Polymorphic provirus leads to epigenomic and transcriptomic variations in different mouse strains
Integrations of endogenous retroviruses have previously been detected in mouse and human genomes. While most are inert, a subset can affect the activity of host genes. Using wild-type mouse embryonic stem cells derived from different genetic backgrounds, Prof. Danny Leung and his research team identified thousands of potential polymorphic ERVs. In particular, they have discovered a polymorphic element MMERGLN capable of changing the activities of neighboring genes. Their work published in Nature Communications has shed light on how the relics of viruses can shape our epigenome and give rise to different phenotypes between individuals.
Endogenous retroviruses (ERVs) are repetitive elements that make up approximately 8% and 10% of the human and mouse genomes, respectively. While some have remained intact throughout evolution, most of the ERVs in mammalian genomes have been reduced to fragments of the original. These elements can disrupt proper transcriptional regulation and cause genome instability in the host. Therefore, defense mechanisms, including epigenetic pathways, work to suppress ERVs and reduce their harmful potential.
Interestingly, a subset of ERVs has escaped silencing by participating in normal molecular functions within the host. For example, they can contribute to new protein-coding sequences or regulate gene expression in different cell types. To find out the effects of ERVs, the research team analyzed murine embryonic stem cells (mESCs) from two commonly used laboratory mouse strains: J1, derived from the 129S4/SvJae strain and TT2, derived from C57BL/6×CBA/J F1 embryos.
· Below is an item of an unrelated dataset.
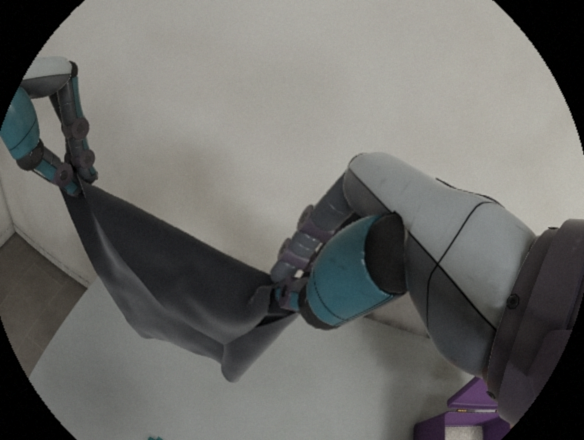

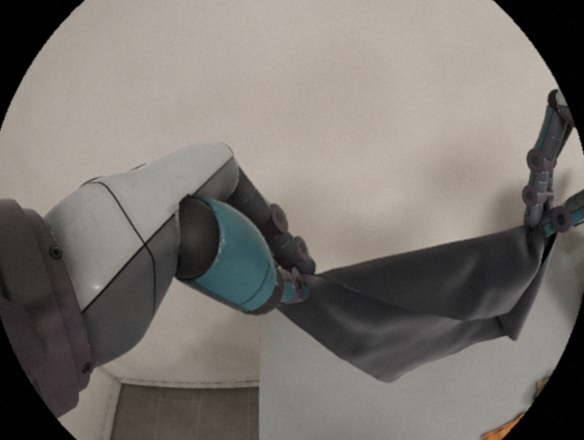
The Leung lab discovered a full-length MMERGLN (abbreviated as GLN) provirus that integrates near the Klhdc4 gene in strains C57BL/6 and CBA/J but is absent in other genetic backgrounds. Using epigenetic tools, they revealed that this polymorphic GLN contributes to the strain-specific transcriptomic properties, including the ATF4 transcription factor associated with differential stress responses among mouse strains. Their results have demonstrated how naturally occurring polymorphic ERVs can regulate strain-specific transcriptional networks and chromatin states. Using genome-wide analysis, the research team has also found that this phenomenon is much more common than previously thought.